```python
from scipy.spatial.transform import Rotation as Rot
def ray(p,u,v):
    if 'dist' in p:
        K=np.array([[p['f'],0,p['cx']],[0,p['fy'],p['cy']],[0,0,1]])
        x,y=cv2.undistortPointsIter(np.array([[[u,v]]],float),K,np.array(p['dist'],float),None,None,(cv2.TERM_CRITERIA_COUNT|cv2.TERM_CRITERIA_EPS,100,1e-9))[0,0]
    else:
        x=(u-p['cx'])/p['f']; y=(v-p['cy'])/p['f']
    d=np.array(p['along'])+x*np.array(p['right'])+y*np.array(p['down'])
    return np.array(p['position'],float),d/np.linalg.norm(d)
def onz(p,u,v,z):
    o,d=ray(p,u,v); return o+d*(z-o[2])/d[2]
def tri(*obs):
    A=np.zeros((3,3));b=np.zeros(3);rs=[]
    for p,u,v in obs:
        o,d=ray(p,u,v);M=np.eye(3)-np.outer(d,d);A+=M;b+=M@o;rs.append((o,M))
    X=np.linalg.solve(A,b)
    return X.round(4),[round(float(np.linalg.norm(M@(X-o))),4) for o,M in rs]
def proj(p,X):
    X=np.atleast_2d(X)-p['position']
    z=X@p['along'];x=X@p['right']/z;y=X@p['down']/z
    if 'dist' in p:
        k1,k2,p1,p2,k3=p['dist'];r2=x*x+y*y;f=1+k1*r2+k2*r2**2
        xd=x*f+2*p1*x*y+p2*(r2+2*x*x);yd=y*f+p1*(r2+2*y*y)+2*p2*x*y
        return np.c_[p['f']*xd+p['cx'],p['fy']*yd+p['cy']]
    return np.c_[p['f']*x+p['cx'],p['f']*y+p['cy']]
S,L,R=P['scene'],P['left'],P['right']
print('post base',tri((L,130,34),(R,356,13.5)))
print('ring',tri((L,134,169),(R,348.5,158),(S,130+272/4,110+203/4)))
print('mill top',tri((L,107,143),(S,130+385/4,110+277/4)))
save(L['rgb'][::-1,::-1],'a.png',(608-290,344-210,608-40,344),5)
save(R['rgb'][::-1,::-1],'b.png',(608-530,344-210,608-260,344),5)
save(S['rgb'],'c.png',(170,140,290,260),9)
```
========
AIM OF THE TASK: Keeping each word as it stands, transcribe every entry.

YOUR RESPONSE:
```python
from scipy.spatial.transform import Rotation as Rot
def ray(p,u,v):
    if 'dist' in p:
        K=np.array([[p['f'],0,p['cx']],[0,p['fy'],p['cy']],[0,0,1]])
        x,y=cv2.undistortPointsIter(np.array([[[u,v]]],float),K,np.array(p['dist'],float),None,None,(cv2.TERM_CRITERIA_COUNT|cv2.TERM_CRITERIA_EPS,100,1e-9))[0,0]
    else:
        x=(u-p['cx'])/p['f']; y=(v-p['cy'])/p['f']
    d=np.array(p['along'])+x*np.array(p['right'])+y*np.array(p['down'])
    return np.array(p['position'],float),d/np.linalg.norm(d)
def onz(p,u,v,z):
    o,d=ray(p,u,v); return o+d*(z-o[2])/d[2]
def tri(*obs):
    A=np.zeros((3,3));b=np.zeros(3);rs=[]
    for p,u,v in obs:
        o,d=ray(p,u,v);M=np.eye(3)-np.outer(d,d);A+=M;b+=M@o;rs.append((o,M))
    X=np.linalg.solve(A,b)
    return X.round(4),[round(float(np.linalg.norm(M@(X-o))),4) for o,M in rs]
def proj(p,X):
    X=np.atleast_2d(X)-p['position']
    z=X@p['along'];x=X@p['right']/z;y=X@p['down']/z
    if 'dist' in p:
        k1,k2,p1,p2,k3=p['dist'];r2=x*x+y*y;f=1+k1*r2+k2*r2**2
        xd=x*f+2*p1*x*y+p2*(r2+2*x*x);yd=y*f+p1*(r2+2*y*y)+2*p2*x*y
        return np.c_[p['f']*xd+p['cx'],p['fy']*yd+p['cy']]
    return np.c_[p['f']*x+p['cx'],p['f']*y+p['cy']]
S,L,R=P['scene'],P['left'],P['right']
print('post base',tri((L,130,34),(R,356,13.5)))
print('ring',tri((L,134,169),(R,348.5,158),(S,130+272/4,110+203/4)))
print('mill top',tri((L,107,143),(S,130+385/4,110+277/4)))
save(L['rgb'][::-1,::-1],'a.png',(608-290,344-210,608-40,344),5)
save(R['rgb'][::-1,::-1],'b.png',(608-530,344-210,608-260,344),5)
save(S['rgb'],'c.png',(170,140,290,260),9)
```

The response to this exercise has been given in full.